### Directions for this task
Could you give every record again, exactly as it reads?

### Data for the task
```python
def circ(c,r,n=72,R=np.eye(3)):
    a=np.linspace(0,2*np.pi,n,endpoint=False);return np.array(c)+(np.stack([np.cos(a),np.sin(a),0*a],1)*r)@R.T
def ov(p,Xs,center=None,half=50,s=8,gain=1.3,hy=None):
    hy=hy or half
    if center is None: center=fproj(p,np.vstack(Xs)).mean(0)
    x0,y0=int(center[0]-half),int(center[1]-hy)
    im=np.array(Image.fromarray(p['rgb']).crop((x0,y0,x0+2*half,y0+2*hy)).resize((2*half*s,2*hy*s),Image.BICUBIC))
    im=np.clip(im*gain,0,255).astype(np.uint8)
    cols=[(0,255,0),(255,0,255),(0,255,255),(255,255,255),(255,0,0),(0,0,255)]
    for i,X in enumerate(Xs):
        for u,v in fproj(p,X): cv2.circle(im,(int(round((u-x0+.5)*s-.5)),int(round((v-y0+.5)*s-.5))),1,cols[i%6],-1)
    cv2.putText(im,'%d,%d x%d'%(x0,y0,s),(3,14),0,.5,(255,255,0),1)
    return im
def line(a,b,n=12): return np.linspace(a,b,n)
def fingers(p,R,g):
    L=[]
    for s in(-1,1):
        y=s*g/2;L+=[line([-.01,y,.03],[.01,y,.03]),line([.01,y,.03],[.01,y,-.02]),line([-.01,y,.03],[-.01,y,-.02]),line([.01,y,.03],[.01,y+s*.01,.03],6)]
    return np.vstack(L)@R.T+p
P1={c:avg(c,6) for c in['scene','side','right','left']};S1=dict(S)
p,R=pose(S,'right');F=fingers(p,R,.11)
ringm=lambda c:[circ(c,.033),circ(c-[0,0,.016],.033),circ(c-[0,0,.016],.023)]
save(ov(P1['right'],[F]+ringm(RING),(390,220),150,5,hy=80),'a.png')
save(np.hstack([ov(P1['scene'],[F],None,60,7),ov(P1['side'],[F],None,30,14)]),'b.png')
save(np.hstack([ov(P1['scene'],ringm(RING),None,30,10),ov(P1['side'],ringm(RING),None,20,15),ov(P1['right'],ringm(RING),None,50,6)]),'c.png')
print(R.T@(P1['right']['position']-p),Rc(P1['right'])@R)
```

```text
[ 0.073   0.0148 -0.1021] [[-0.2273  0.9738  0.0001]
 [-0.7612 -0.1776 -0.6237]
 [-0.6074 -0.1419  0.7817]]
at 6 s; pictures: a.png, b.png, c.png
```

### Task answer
```python
def circ(c,r,n=72,R=np.eye(3)):
    a=np.linspace(0,2*np.pi,n,endpoint=False);return np.array(c)+(np.stack([np.cos(a),np.sin(a),0*a],1)*r)@R.T
def ov(p,Xs,center=None,half=50,s=8,gain=1.3,hy=None):
    hy=hy or half
    if center is None: center=fproj(p,np.vstack(Xs)).mean(0)
    x0,y0=int(center[0]-half),int(center[1]-hy)
    im=np.array(Image.fromarray(p['rgb']).crop((x0,y0,x0+2*half,y0+2*hy)).resize((2*half*s,2*hy*s),Image.BICUBIC))
    im=np.clip(im*gain,0,255).astype(np.uint8)
    cols=[(0,255,0),(255,0,255),(0,255,255),(255,255,255),(255,0,0),(0,0,255)]
    for i,X in enumerate(Xs):
        for u,v in fproj(p,X): cv2.circle(im,(int(round((u-x0+.5)*s-.5)),int(round((v-y0+.5)*s-.5))),1,cols[i%6],-1)
    cv2.putText(im,'%d,%d x%d'%(x0,y0,s),(3,14),0,.5,(255,255,0),1)
    return im
def line(a,b,n=12): return np.linspace(a,b,n)
def fingers(p,R,g):
    L=[]
    for s in(-1,1):
        y=s*g/2;L+=[line([-.01,y,.03],[.01,y,.03]),line([.01,y,.03],[.01,y,-.02]),line([-.01,y,.03],[-.01,y,-.02]),line([.01,y,.03],[.01,y+s*.01,.03],6)]
    return np.vstack(L)@R.T+p
P1={c:avg(c,6) for c in['scene','side','right','left']};S1=dict(S)
p,R=pose(S,'right');F=fingers(p,R,.11)
ringm=lambda c:[circ(c,.033),circ(c-[0,0,.016],.033),circ(c-[0,0,.016],.023)]
save(ov(P1['right'],[F]+ringm(RING),(390,220),150,5,hy=80),'a.png')
save(np.hstack([ov(P1['scene'],[F],None,60,7),ov(P1['side'],[F],None,30,14)]),'b.png')
save(np.hstack([ov(P1['scene'],ringm(RING),None,30,10),ov(P1['side'],ringm(RING),None,20,15),ov(P1['right'],ringm(RING),None,50,6)]),'c.png')
print(R.T@(P1['right']['position']-p),Rc(P1['right'])@R)
```

```text
[ 0.073   0.0148 -0.1021] [[-0.2273  0.9738  0.0001]
 [-0.7612 -0.1776 -0.6237]
 [-0.6074 -0.1419  0.7817]]
at 6 s; pictures: a.png, b.png, c.png
```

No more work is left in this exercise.